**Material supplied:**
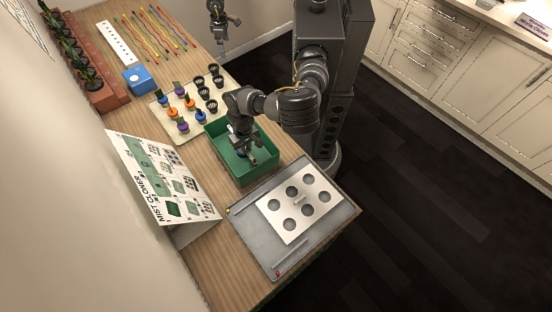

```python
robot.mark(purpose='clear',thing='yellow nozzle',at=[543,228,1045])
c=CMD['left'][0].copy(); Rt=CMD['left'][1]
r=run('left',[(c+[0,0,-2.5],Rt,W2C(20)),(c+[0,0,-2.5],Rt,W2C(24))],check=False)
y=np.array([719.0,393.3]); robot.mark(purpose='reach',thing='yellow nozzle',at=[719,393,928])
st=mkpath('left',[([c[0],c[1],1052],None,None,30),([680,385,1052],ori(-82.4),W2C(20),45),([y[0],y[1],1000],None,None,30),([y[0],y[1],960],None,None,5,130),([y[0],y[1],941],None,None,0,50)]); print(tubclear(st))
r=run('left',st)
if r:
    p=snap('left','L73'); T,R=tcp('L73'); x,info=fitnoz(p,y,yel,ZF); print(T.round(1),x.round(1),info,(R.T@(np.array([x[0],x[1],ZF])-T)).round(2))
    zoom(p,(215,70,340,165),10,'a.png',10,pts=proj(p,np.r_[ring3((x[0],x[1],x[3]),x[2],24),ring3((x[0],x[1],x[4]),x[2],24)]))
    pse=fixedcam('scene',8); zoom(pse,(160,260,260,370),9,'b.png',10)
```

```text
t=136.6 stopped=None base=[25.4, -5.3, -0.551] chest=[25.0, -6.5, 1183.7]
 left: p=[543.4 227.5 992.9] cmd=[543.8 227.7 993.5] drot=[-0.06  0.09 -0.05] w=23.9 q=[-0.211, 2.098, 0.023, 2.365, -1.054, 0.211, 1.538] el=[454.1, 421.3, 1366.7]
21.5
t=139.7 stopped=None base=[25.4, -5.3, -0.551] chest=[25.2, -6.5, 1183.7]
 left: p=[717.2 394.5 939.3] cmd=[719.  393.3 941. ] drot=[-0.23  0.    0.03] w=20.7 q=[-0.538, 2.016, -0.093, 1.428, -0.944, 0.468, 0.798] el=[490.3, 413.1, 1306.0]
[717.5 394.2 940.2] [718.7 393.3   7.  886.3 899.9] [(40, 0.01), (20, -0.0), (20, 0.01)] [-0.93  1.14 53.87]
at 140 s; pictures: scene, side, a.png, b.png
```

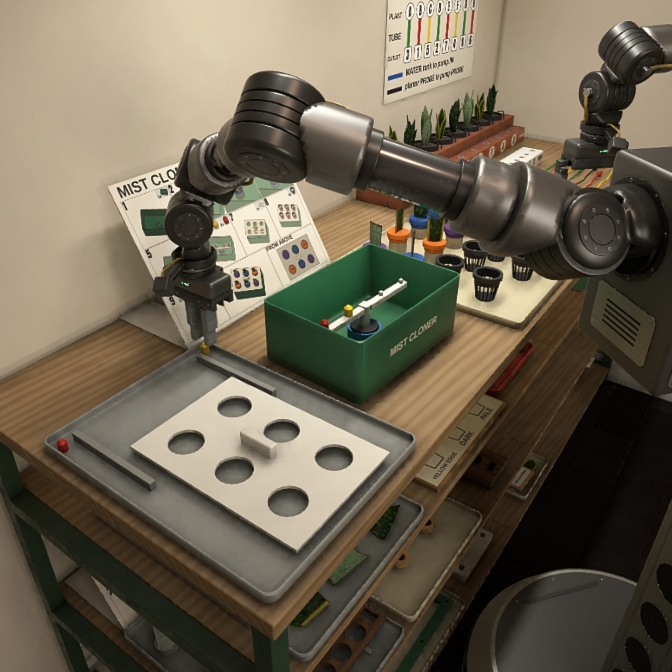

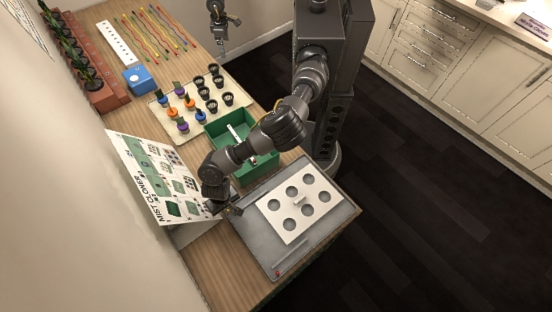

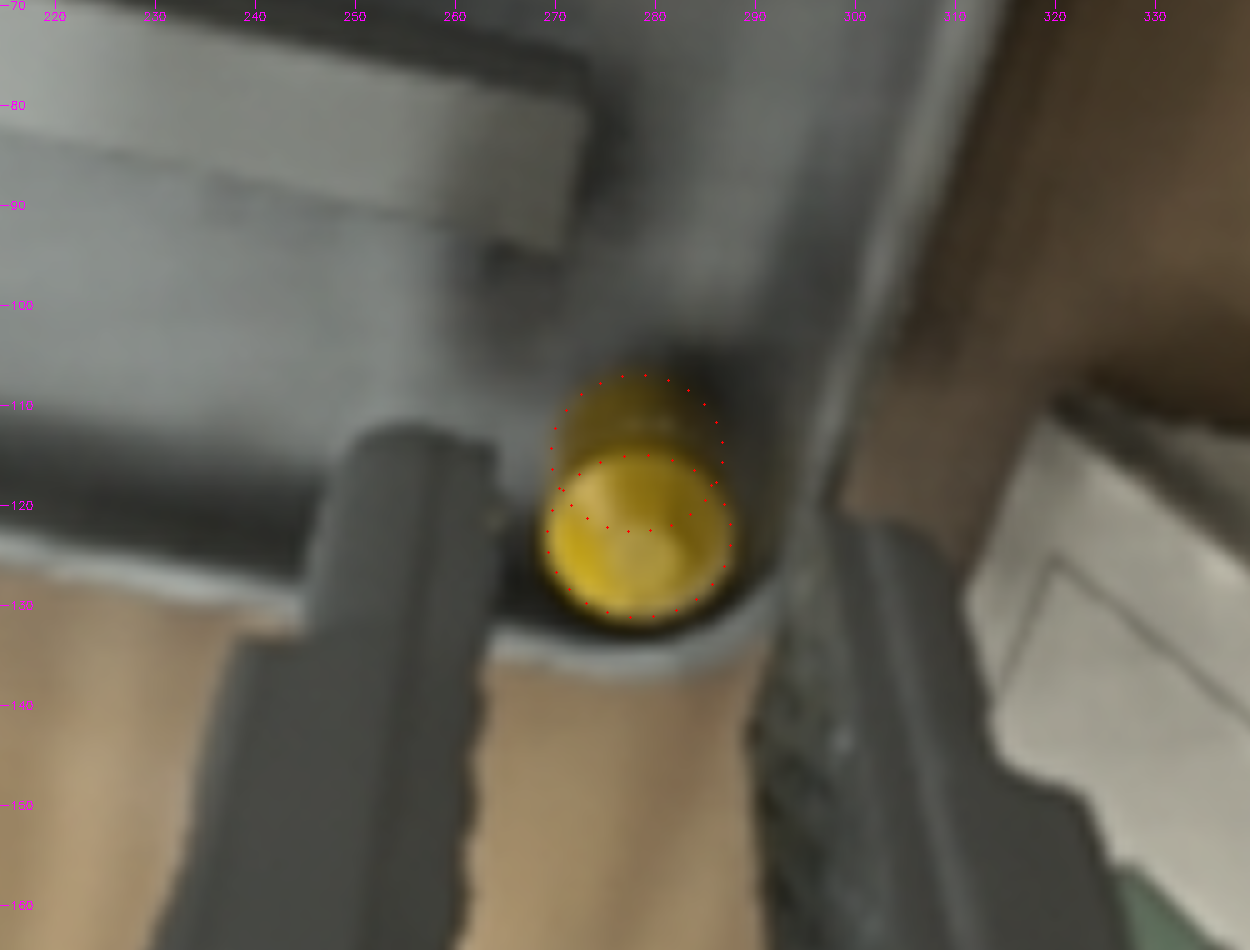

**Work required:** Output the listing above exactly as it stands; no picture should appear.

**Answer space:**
```python
robot.mark(purpose='clear',thing='yellow nozzle',at=[543,228,1045])
c=CMD['left'][0].copy(); Rt=CMD['left'][1]
r=run('left',[(c+[0,0,-2.5],Rt,W2C(20)),(c+[0,0,-2.5],Rt,W2C(24))],check=False)
y=np.array([719.0,393.3]); robot.mark(purpose='reach',thing='yellow nozzle',at=[719,393,928])
st=mkpath('left',[([c[0],c[1],1052],None,None,30),([680,385,1052],ori(-82.4),W2C(20),45),([y[0],y[1],1000],None,None,30),([y[0],y[1],960],None,None,5,130),([y[0],y[1],941],None,None,0,50)]); print(tubclear(st))
r=run('left',st)
if r:
    p=snap('left','L73'); T,R=tcp('L73'); x,info=fitnoz(p,y,yel,ZF); print(T.round(1),x.round(1),info,(R.T@(np.array([x[0],x[1],ZF])-T)).round(2))
    zoom(p,(215,70,340,165),10,'a.png',10,pts=proj(p,np.r_[ring3((x[0],x[1],x[3]),x[2],24),ring3((x[0],x[1],x[4]),x[2],24)]))
    pse=fixedcam('scene',8); zoom(pse,(160,260,260,370),9,'b.png',10)
```

```text
t=136.6 stopped=None base=[25.4, -5.3, -0.551] chest=[25.0, -6.5, 1183.7]
 left: p=[543.4 227.5 992.9] cmd=[543.8 227.7 993.5] drot=[-0.06  0.09 -0.05] w=23.9 q=[-0.211, 2.098, 0.023, 2.365, -1.054, 0.211, 1.538] el=[454.1, 421.3, 1366.7]
21.5
t=139.7 stopped=None base=[25.4, -5.3, -0.551] chest=[25.2, -6.5, 1183.7]
 left: p=[717.2 394.5 939.3] cmd=[719.  393.3 941. ] drot=[-0.23  0.    0.03] w=20.7 q=[-0.538, 2.016, -0.093, 1.428, -0.944, 0.468, 0.798] el=[490.3, 413.1, 1306.0]
[717.5 394.2 940.2] [718.7 393.3   7.  886.3 899.9] [(40, 0.01), (20, -0.0), (20, 0.01)] [-0.93  1.14 53.87]
at 140 s; pictures: scene, side, a.png, b.png
```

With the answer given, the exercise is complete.